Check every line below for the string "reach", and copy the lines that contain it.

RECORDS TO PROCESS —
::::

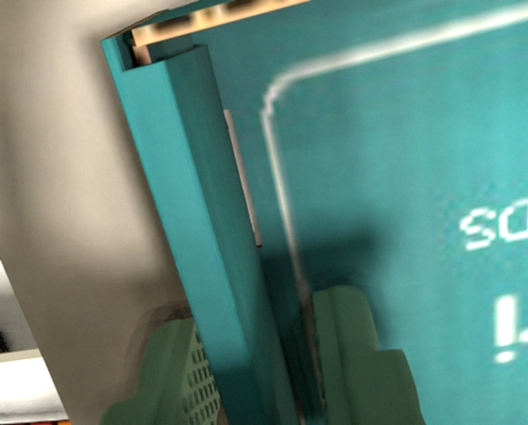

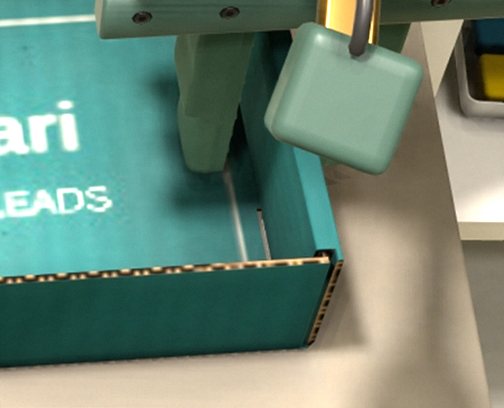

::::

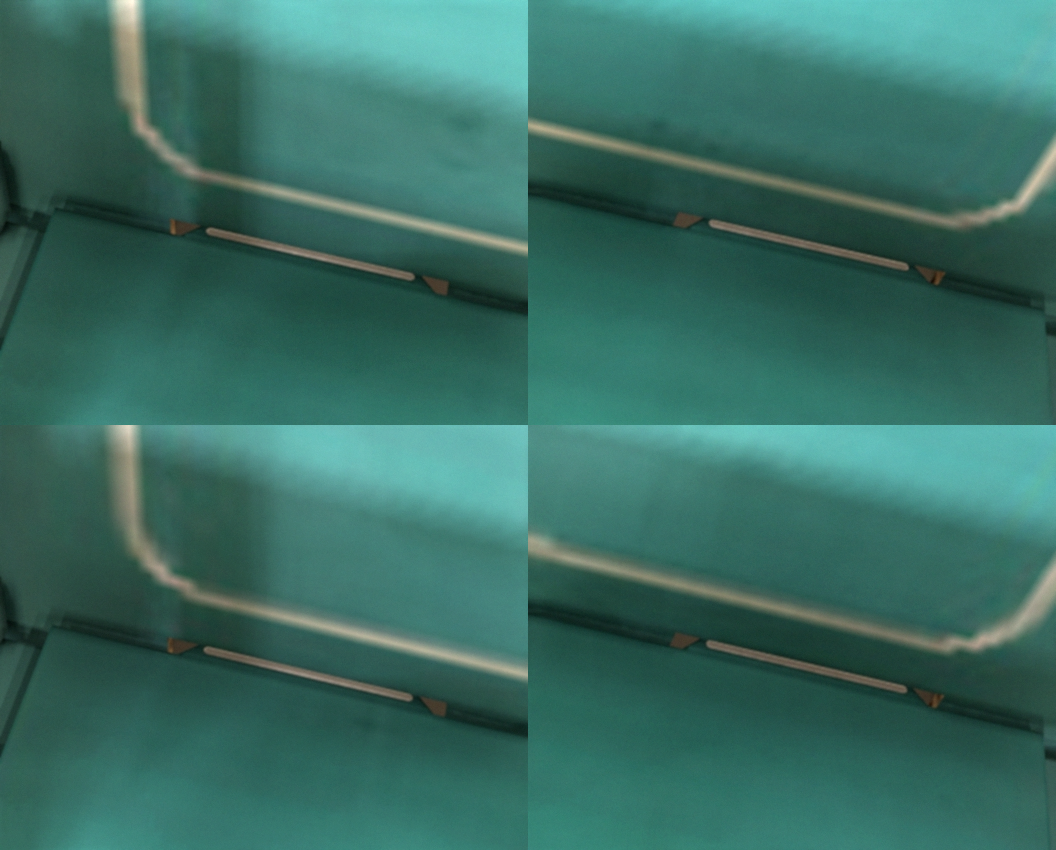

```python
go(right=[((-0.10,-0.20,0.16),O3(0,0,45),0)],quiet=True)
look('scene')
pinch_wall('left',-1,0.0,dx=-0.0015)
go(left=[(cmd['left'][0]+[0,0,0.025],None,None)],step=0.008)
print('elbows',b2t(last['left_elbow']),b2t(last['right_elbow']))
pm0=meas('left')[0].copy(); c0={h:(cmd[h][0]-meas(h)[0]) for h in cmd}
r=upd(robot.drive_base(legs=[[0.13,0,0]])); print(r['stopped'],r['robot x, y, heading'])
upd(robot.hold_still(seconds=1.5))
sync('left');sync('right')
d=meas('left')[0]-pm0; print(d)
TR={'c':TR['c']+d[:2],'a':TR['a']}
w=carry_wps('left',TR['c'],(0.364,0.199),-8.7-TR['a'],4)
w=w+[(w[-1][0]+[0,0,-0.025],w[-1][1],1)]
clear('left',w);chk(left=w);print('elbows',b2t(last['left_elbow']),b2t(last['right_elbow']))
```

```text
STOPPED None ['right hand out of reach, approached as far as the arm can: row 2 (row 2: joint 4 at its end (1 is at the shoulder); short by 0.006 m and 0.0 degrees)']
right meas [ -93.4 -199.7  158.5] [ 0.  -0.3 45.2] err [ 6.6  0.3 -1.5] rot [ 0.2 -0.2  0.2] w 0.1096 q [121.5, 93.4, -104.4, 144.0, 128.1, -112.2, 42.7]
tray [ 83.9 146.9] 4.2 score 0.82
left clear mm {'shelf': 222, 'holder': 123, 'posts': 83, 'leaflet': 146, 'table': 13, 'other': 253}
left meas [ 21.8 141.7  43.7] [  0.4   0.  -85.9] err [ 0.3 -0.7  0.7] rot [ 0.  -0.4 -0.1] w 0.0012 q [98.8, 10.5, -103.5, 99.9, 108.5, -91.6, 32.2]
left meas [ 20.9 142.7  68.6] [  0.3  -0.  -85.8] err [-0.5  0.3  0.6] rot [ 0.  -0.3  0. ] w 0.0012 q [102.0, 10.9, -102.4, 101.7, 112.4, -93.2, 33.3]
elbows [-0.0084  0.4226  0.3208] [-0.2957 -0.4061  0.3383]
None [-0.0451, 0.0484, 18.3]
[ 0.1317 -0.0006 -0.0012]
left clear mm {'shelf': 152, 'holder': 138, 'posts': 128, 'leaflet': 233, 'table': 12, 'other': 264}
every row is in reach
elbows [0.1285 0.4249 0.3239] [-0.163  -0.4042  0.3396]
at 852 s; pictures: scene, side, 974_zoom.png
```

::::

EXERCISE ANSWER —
STOPPED None ['right hand out of reach, approached as far as the arm can: row 2 (row 2: joint 4 at its end (1 is at the shoulder); short by 0.006 m and 0.0 degrees)']
every row is in reach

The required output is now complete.